If Jesus did not even exist, then we can be reasonably certain that God did not raise him (as a non-existent person) from the dead!
But no, consider 5 reasons to think Jesus did exist:
- Jesus's existence is well-reported in a multitude of reliable early sources, both Christian and non-Christian.
- Specific things are known about Jesus, like the fact that Jesus was crucified (i.e. facts which have a barrage of sub-evidences supporting them).
- Early sources show no sign of doubt/debate, and yet we would expect to see rampant debate/protests, from early Jews, Christians, and Romans, if Jesus's existence was ever in doubt.
- The AD 30 Jerusalem church believed Jesus existed, and insofar as Jesus died c. AD 30, the small movement of Christians there--including the apsotles--were obviously in a position of authority on the matter; they would know whether their rabbi was a real historical figure or not.
- The AD 30 Jerusalem Jews believed Jesus existed, and they too were in a good position to know whether Jesus lived and died by crucifixion among them, or not. It is not the kind of thing they could be ignorant of.
-
“God did-it” is not an explanation
Theistic explanations are illegitimate; real potential explanations cannot feature God.
This page analyzes 8 arguments.
- “God-did-it” is just an appeal to ignorance-gaps, so appealing to God to explain Jesus's missing body or the alleged appearances is a God of the Gaps argument.
- “God-did-it” is just an appeal to magic, and so any alleged evidence for a miraculous resurrection is an exercise in futility.
- Explanations don't compound the mystery, and since a miracle is the most mysterious kind of explanation at all there is no hope of it being a legitimate explanation of what happened to Jesus.
- Explanations don't explain “too much”, and since appeals to God can explain anything we don't initially understand (e.g. thunder), it is impotent to help in making sense of the data around Jesus.
- Meaningful claims are verifiable (by senses), and we certainly cannot empirically verify that Jesus rose or even the relevant facts surrounding the claim.
- Meaningful claims are falsifiable/testable, and yet there is no coherent way to really test whether or not Jesus rose as we can in the sciences.
- Explanations cite effective mechanisms, and if we know anything from physics we know there are no mechanisms that can be cited for a resurrection.
- Explanations are unificationist, and none of our most unified accounts involve God.
This is relevant because if miracles are not genuine historical explanations, then no miracle can be the solution to explaining this or that data. In other words, there can be no evidence for the resurrection, and so it would seem to be an unjustifiable belief.
But no, God can theoretically feature in a real potential explanation…
- All agree: outlandish evidences for God's activity could warrant theistic conclusions, and that includes overwhelming hypothetical evidence for God's raising Jesus. So belief in a miracle could in principle be warranted.

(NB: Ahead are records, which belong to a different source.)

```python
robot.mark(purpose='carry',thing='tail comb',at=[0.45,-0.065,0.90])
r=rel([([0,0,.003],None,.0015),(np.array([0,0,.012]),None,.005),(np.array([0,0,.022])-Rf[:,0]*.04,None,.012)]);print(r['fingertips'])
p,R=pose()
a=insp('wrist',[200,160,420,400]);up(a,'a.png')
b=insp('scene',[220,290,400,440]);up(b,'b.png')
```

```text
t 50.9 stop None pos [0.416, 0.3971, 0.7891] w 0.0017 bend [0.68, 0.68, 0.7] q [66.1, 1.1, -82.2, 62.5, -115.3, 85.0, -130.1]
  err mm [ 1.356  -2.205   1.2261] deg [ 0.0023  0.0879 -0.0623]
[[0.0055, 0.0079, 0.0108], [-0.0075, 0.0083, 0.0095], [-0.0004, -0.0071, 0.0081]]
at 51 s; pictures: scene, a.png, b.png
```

- Theism does best explain some facts, and if it can explain some facts, then there's nothing in principle that would prevent it from explaining the data surrounding Jesus's alleged resurrection.
- Theism can be rational, and if it can be rational (i.e. if we can rationally believe in God), then we can likewise speak meaningfully about God's activity in the world and whether God miraculously intervened in the case of Jesus death.